Lawyers who handle mass cases should accept supervision and guidance by judicial administration departments.

—Guiding Opinions of the All-China Lawyers Association on Lawyers Handling Mass Cases

These Guiding Opinions give a message to lawyers: Don’t take up mass cases.

—Posting on the Internet bulletin board of the All-China Lawyers Association

The development of a strong, independent legal profession in China is critical to the country’s long-term stability.1 The Chinese party-state has repeatedly stressed the need to develop the legal profession as part of its stated commitment to rule of law, and extolled the role that lawyers can play in resolving social contradictions. Yet in March 2006 the authorities introduced new regulatory curbs on lawyers representing protesters and plaintiffs bringing collective lawsuits. These restrictions effectively deprive people with lawful collective complaints of meaningful legal representation, and risk instilling a sense of futility about legal avenues of redress that may exacerbate social unrest in the future. This is a significant development for the fate of legal reforms in China. This report analyses the new regulations and the background against which they were adopted.

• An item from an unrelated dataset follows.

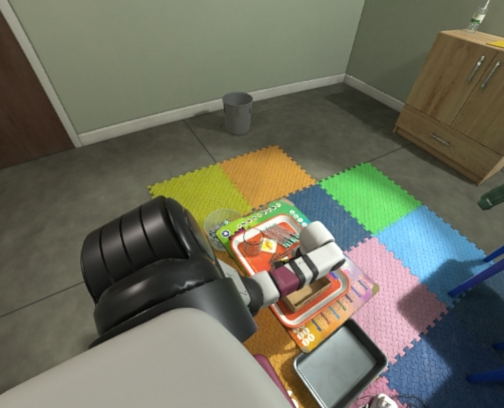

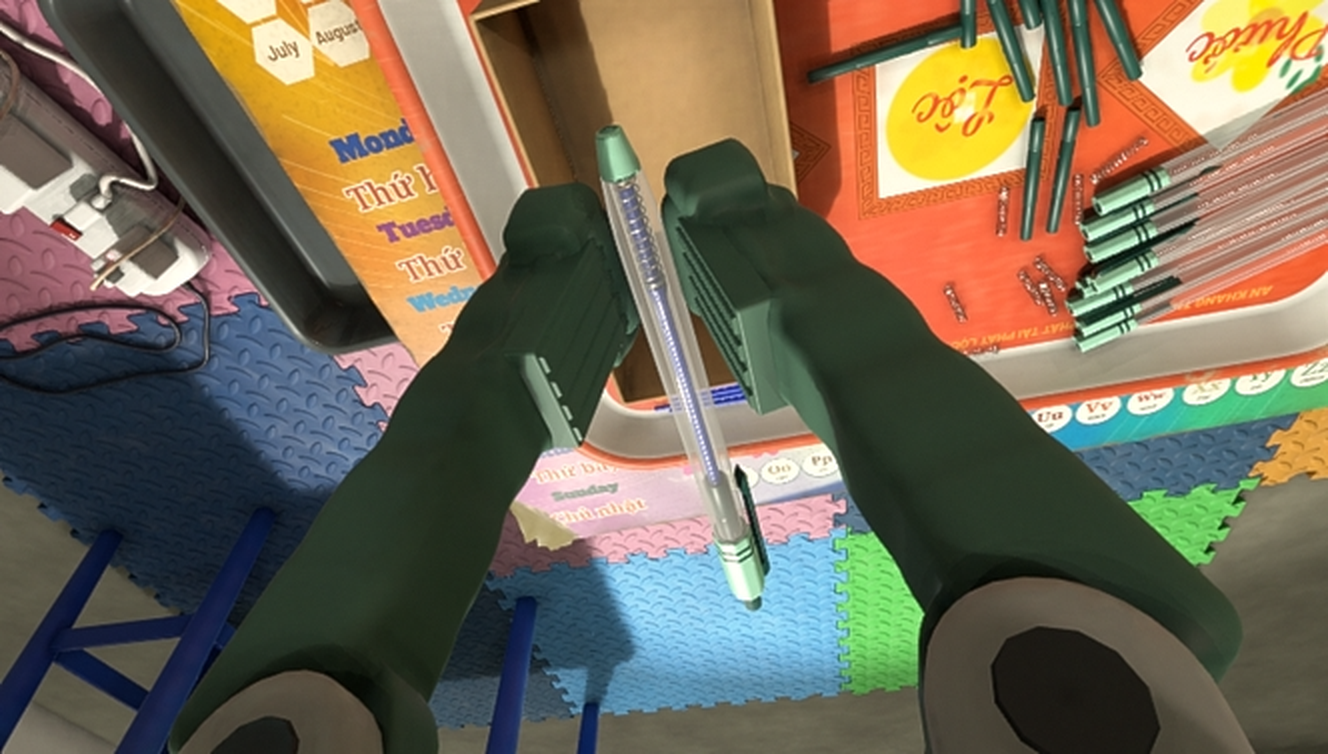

Over the past few years China has seen a sharp increase in public protests, both in rural and urban areas. In 2005 the Chinese government estimated the number of “mass incidents” at 87,000, quadruple what it was a decade ago.

That public protests occur at all in a one-party state may at first glance seem surprising. A couple of dozen incidents at most are reported in domestic and overseas media every year. But with the myriad social problems facing China, exemplified by escalating social and economic inequalities, intensifying labor disputes, a severe environmental crisis, and the need to absorb millions of migrant workers moving from deprived rural areas to the cities, even the Chinese Communist Party (CPC) has recognized the need to allow some outlets for the expression of grievances. In a balancing act, the authorities now tolerate many public protests while suppressing others they believe are threatening to national or local power or overall social stability. In many cases, the local authorities still punish protest organizers or participants, while at the same time trying to address the grievances that caused the protests in the first place.

China’s top leaders, acknowledging that many of these protests were responses to local government abuses, have promised to enhance access to judicial and administrative remedies, and have reiterated at every opportunity their commitment to the rule of law. Indeed, the establishment of a legal system that can resolve not only criminal or commercial matters—now a top priority for the government—but also conflicts between ordinary citizens and the government is imperative for the rule of law and the defense of human rights.

While the authorities still allow some protests to take place, they have banned most domestic media coverage of incidents of unrest, promulgated new regulations designed to prevent petitioners from taking their cases to Beijing, and allowed massive deployment of security forces to suppress protesters, such as a December 2005 confrontation in Dongzhou, Guangdong province, in which police shot and killed at least three protesters.

Government claims to be committed to the rule of law are further undermined by a plethora of physical attacks on lawyers that remain unpunished (the subject of a forthcoming Human Rights Watch report). Local authorities often deploy a wide range of tactics to obstruct the work of lawyers, including unlawful detentions, disbarment, intimidation, and simply refusing to accept a case into the court system.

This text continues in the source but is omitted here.